Pero ahora, cuando me acaba de llegar la noticia de su muerte, recuerdo aquel día de junio de 1982, y recuerdo en particular la expresión de alivio que se dibujó en su rostro en el momento en que nos alejábamos. Recuerdo esa mirada, y espero que fuera una señal de que su deseo se había cumplido: el deseo de volver a su juventud, a la época anterior a que entráramos en su vida, y más atrás, a la época en que era una niña, vivía con su familia y pasaba todo el día en compañía de sus dos hermanos.

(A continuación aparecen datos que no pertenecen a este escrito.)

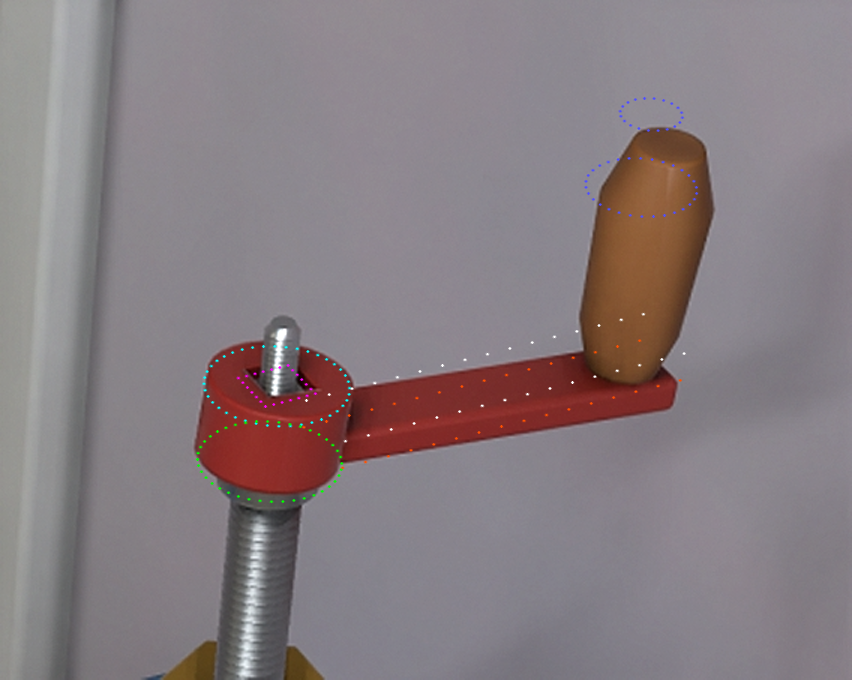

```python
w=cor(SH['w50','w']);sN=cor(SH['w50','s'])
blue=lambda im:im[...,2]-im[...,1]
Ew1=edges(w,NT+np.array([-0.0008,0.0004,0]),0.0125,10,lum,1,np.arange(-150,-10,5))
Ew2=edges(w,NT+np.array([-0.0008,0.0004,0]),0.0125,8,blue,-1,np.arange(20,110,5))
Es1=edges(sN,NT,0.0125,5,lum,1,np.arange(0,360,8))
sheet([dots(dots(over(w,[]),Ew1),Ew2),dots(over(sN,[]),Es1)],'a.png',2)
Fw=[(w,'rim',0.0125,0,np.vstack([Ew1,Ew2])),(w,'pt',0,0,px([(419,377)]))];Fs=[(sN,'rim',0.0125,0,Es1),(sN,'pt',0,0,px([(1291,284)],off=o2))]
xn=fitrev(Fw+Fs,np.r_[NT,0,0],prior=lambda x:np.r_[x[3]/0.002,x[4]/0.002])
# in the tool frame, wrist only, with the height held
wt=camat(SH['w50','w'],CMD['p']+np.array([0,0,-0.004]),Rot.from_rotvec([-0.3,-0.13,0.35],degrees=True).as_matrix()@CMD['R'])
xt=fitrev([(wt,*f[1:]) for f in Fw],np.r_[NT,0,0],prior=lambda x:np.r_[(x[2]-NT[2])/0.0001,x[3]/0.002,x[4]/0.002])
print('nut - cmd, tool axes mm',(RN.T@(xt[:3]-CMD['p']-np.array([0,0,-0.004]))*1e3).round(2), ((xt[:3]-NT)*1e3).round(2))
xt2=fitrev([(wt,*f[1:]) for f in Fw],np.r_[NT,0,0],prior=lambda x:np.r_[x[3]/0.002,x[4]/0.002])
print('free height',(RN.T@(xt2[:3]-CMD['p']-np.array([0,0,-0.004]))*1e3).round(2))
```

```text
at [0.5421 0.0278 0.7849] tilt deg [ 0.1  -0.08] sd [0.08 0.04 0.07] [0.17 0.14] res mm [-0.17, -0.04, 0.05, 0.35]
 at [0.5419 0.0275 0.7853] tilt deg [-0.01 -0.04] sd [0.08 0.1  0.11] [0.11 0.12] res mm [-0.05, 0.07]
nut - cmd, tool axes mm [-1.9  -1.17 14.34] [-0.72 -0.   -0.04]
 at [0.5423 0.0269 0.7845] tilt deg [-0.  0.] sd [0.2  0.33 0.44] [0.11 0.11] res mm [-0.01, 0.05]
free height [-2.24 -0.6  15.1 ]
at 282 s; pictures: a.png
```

Bueno, madre, ¡espero que seas feliz dondequiera que estés ahora! Yo, en cambio, nunca he sido feliz; nunca he amado a nadie, ni siquiera a mi propio hermano, con quien comparto el devastador recuerdo de ver morir a nuestro padre bajo el sol deslumbrante de aquel día de verano en aquella tierra estéril. Nunca he amado a nadie, madre.

 

Samir El-Youssef es un escritor británico-palestino, nacido en Al-Rashidia, un campo de refugiados palestinos en el sur de Líbano, en 1964. Vive en Londres desde 1990, donde estudió filosofía y obtuvo una licenciatura y un máster. En 2005 ganó el premio Tocholusky Swedish-PEN por promover la causa de la paz y la libertad de expresión en Oriente Medio. Es autor de 11 libros, entre ellos Gaza Blues (en coautoría con el escritor israelí Etger Keret), The Illusion of Return, A Treaty of Love, The Poet Approaches (novela en árabe, 2016), The Strangers' Metaphors (poemas en prosa en árabe, 2018) y The Unknown Biography of the Absent Poet (poema largo en prosa, 2021). Durante los últimos 30 años, ha colaborado con ensayos y reseñas de libros en numerosas publicaciones árabes e internacionales.